Another Man’s Child
One of the most callous things I have seen written about on this site is the refusal of some people to take responsibility for a child of their Thai girlfriend from another man.
If we have the chance to raise up out of poverty a young boy or girl, especially one who has the blood of someone we profess to love, why wouldn’t we take every opportunity to do so?
I have been with my mia noi for ten years now, and I have seen her blossom and mature from a beautiful, yet unworldly and immature girl of 20, to a responsible and caring woman of 30. She is honest, trustworthy, hardworking and over the years my affection for her has greatly deepened.
About 5 years ago my mia noi got quite sick and nearly died twice in the hospital. One of the consequences of her illness was that she cannot have children. She and I have often talked about this, since I am much older than her the odds are I will die before her, and while I have made arrangements to have her taken care of financially for life it is disturbing that she will have no children to look after her as she ages.
Just about the time she got sick, her older brother had a baby girl. My mia noi was always in love with this baby, and helped take care of her while she was an infant. The baby’s mother buggered off a few years ago, leaving the baby with her parents (the baby’s grandparents) in a village in Petchabun. My girl’s older brother (the father) could not take care of the baby by himself as he had to work in Bangkok, but faithfully sent money to the grandparents every month for expenses. The mother sent nothing.
(As an aside, how many of us have been told by an unmarried Thai bar girl that “Thai men no good” because someone got her pregnant and buggered off? We are only hearing one side of the story—it may be that the girl was a bad mother, sleeping around, whatever. I am not convinced that all Thai men are bad and all Thai women are paragons of sainthood, but that’s another post).
About 6 months ago mia noi comes to me and says “what if I take care of Ting?” (Ting is her brother’s daughter). I can’t profess to understand Thai (or any nationality) women, but I have figured out that when mia noi comes to me with an idea, she has thought it out to the nth degree and is about to put it into practice. It seems that Ting’s grandparents were unable to take care of her, she was eating little, rarely going to school and living in two T-shirts and one pair of shorts. My girl had finally convinced them that, for the good of Ting, they should let my mia noi take care of her. My girl’s older brother had agreed, and my girl had also finally received the approval of the mother (having taken some time to track her down).

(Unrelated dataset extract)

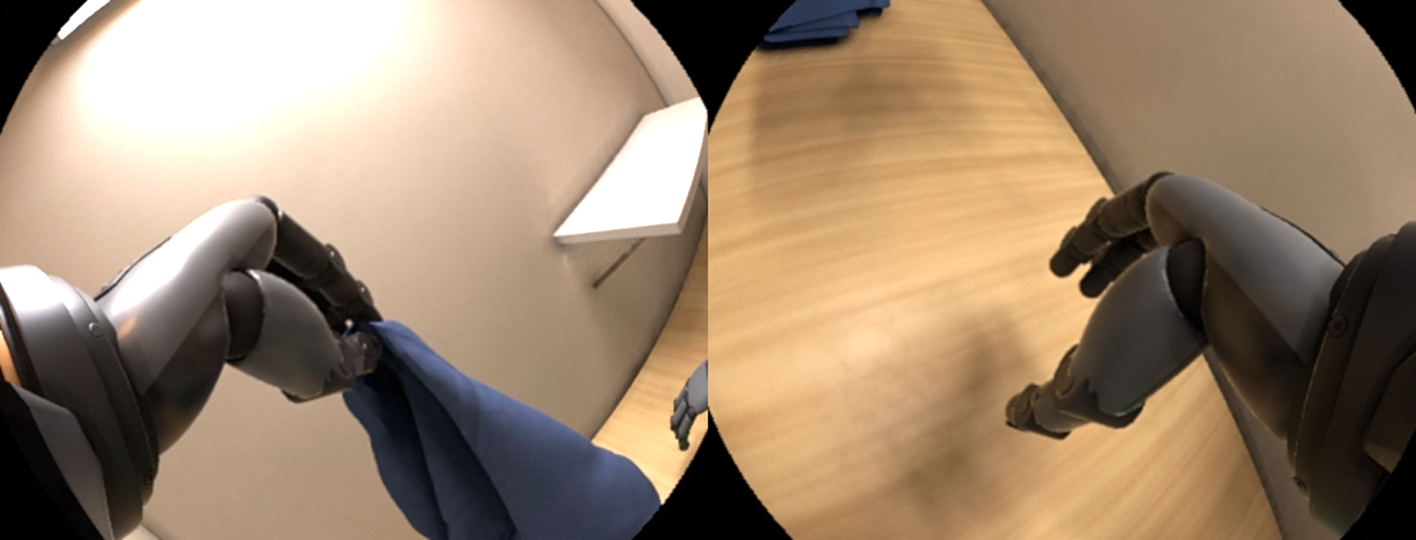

Given my blessing, mia noi drove to Petchabun, got Ting, and drove her back to Loei, having stopped along the way at Big C for a full wardrobe blow-out.

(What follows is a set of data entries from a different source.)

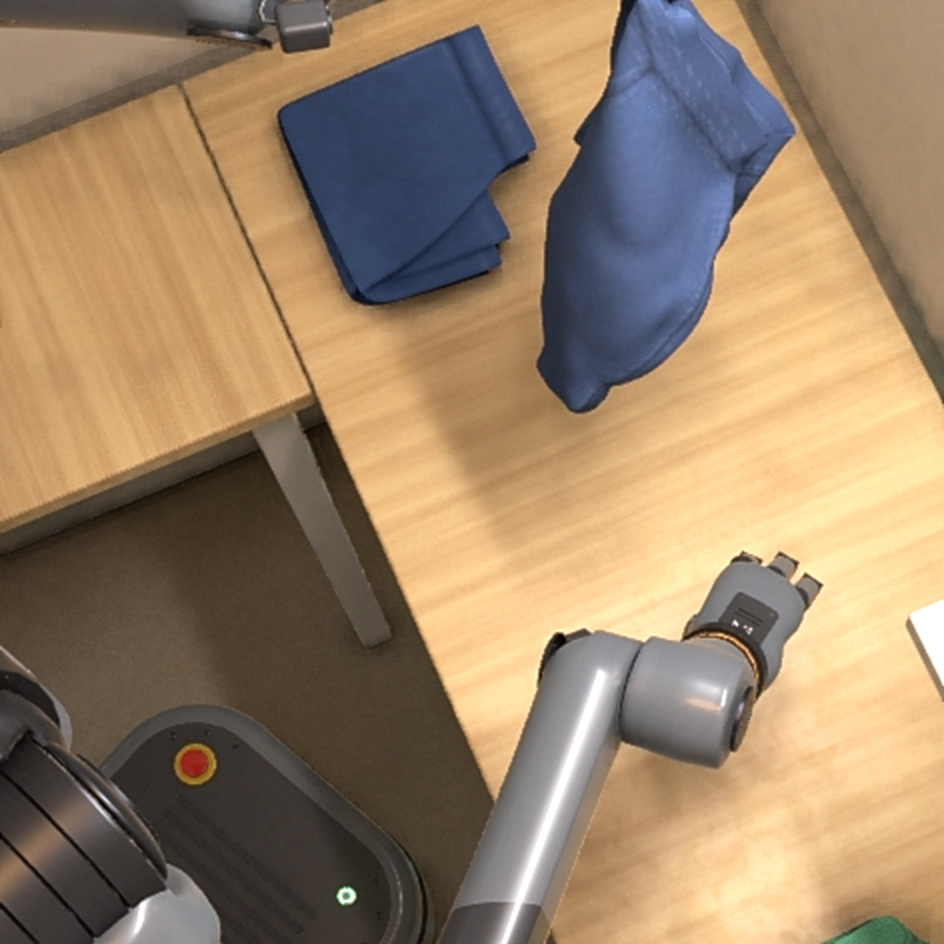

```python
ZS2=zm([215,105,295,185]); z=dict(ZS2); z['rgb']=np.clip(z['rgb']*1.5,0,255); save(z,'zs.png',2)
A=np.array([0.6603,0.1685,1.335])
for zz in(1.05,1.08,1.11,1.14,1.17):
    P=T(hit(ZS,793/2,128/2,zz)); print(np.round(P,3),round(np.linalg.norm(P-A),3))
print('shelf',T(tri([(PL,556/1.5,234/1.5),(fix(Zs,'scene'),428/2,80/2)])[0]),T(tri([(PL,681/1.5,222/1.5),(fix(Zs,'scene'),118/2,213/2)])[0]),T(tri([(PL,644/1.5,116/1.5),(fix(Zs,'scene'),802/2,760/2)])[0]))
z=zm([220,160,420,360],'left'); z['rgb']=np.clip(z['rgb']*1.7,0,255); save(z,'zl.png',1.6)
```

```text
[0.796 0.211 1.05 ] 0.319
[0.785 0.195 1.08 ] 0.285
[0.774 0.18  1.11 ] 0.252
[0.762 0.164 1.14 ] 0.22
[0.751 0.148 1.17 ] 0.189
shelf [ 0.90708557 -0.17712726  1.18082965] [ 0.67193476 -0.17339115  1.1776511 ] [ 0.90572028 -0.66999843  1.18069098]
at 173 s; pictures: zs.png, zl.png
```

We got the five-year old into a good private school, and the girl turned out to be amazingly clever and mature. She would promptly come home every day after school, immediately do her homework, and then help with household chores.
I asked my girl about the legality of this. The response was that since both parents had agreed there was nothing illegal about it, but that for it to be totally proper papers would have to be signed. I suggested that this be done right away but got the response that it was better to wait a while for everyone to be comfortable with the new situation.
Ting started calling my mia noi “mama”.
Two months ago I started thinking that for the girl to have a future, she needed English, which she would be unable to get at her current school. I made a note to discuss this with my girl. The next time I saw her, she said “what if we sent Ting to a Christian school?” She had found a school in the province run by nuns which featured an English/Thai curriculum. I said I thought it was a terrific idea, but how would my girl (a devout Buddhist) feel about the religious aspect. My girl, ever practical, responded “I will teach Ting about Buddha in my house, at school she has to learn English.”
Plans were made to enrol Ting at the “Christian school” after the New Year.
Yesterday, January 1, Ting’s grandparents and their younger daughter (not Ting’s mother) showed up at my girl’s house. They grabbed Ting, stuffed her in the car, and drove off.
It is unclear what set this off. Hypotheses:
1- The grandparents were missing the 3,000 – 5,000 baht the girl’s father sent every month (and stopped sending when Ting went to live with his sister).
2- They missed Ting and were lonely without her.
3- Ting’s mother was upset that Ting was calling my girl “mama”.
After she had a good long cry, my girl and I had a talk about what to do. She had already spoken to her brother and told him not to start sending money again. I said that if money were the issue, I would gladly send the grandparents 3,000 baht every month if they would give Ting back. My girl said absolutely not, that it was the responsibility of Ting’s mother to send money, not mine.
My girl plans to wait it out. She feels confident they will call her up within 6 months and ask her to take Ting. My girl will refuse unless they sign the legal adoption papers.
And what about Ting, a 5 year old girl who was suddenly snatched from a beautiful life and bright future? Who is thinking about her? Will she end up dancing in a bar and working on her back, or using her mind to graduate with honors someday?